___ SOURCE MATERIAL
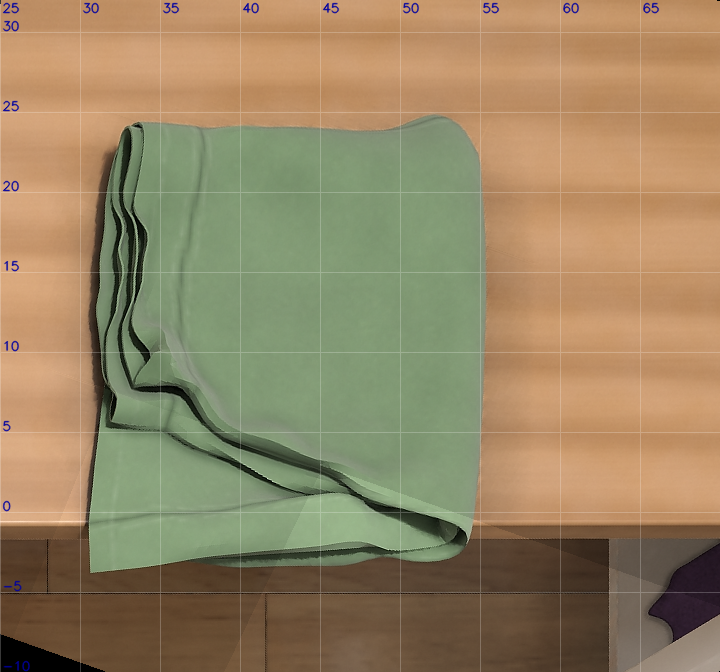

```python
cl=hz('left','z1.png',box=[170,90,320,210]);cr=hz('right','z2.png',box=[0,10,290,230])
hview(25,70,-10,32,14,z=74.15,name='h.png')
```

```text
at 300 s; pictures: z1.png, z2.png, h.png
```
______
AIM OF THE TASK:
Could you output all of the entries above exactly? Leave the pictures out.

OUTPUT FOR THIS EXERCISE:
```python
cl=hz('left','z1.png',box=[170,90,320,210]);cr=hz('right','z2.png',box=[0,10,290,230])
hview(25,70,-10,32,14,z=74.15,name='h.png')
```

```text
at 300 s; pictures: z1.png, z2.png, h.png
```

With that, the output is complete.